Janina Skirlińska

Janina Skirlińska
Skirlińska in 1932 (wording below emblem on uniform shirt reads "Kraków")
Personal information
Born(1907-03-08)8 March 1907
Died23 April 1993(1993-04-23) (aged 86)
Gymnastics career
DisciplineWomen's artistic gymnastics
Country
represented
 Poland
Medal record
Representing  Poland
World Championships
1934 Budapest Team
1934 Budapest All-Around
1938 Prague Team

Janina Skirlińska (8 March 1907 – 23 April 1993) was a Polish artistic gymnast who competed at the 1936 Summer Olympics.[1] She was a member of the Polish women's team at those Olympics, where they placed 6th in the team competition.
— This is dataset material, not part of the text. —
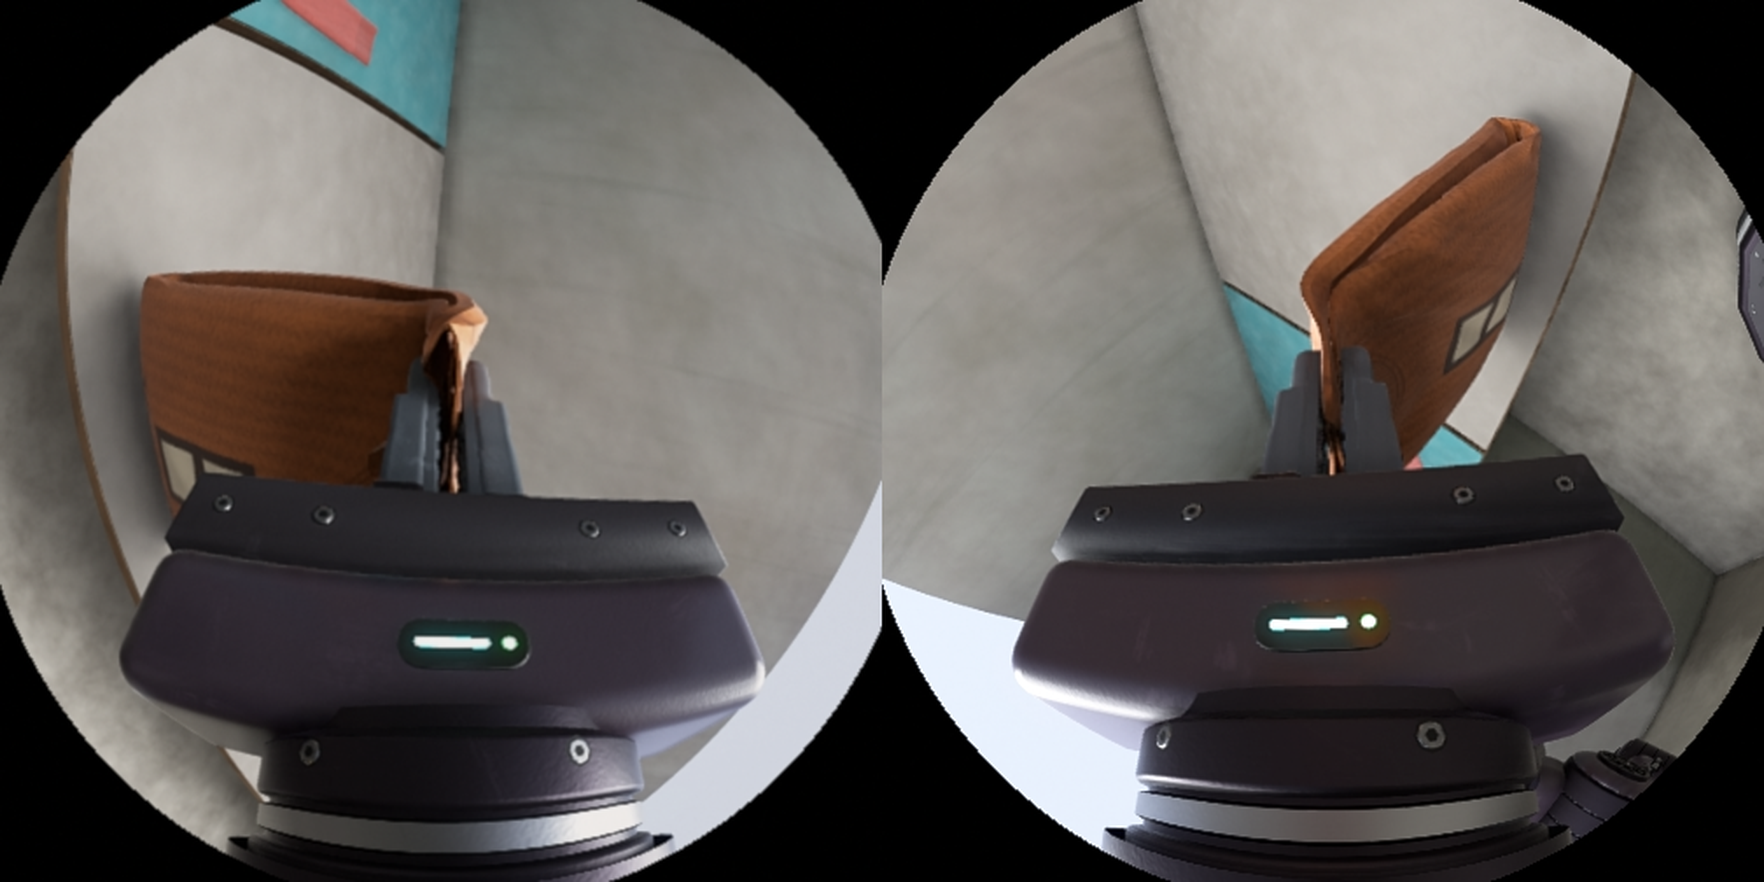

Additionally, she was the Bronze All-Around Medalist at the 1934 World Championships (the first-ever edition of those games that included a women's competition), helping her Polish team to the bronze medal at both that World Championships and the next edition of the World Championships in 1938.

Early life

Skirlińska was born on 8 March 1907 in the small village of Żurawiczki, Poland to Władysław and Helena (née Kwaśniewski) Skirliński who have alternatingly been described as belonging to the intelligentsia[2] and landed gentry[3] classes. She graduated from high school in the nearby larger town of Jarosław with a course emphasis on physical education and military training.[2] In her years after high school, she both trained and taught at the Kraków branch of the Polish Sokół movement where she furthered her studies in physical education and military training.[3]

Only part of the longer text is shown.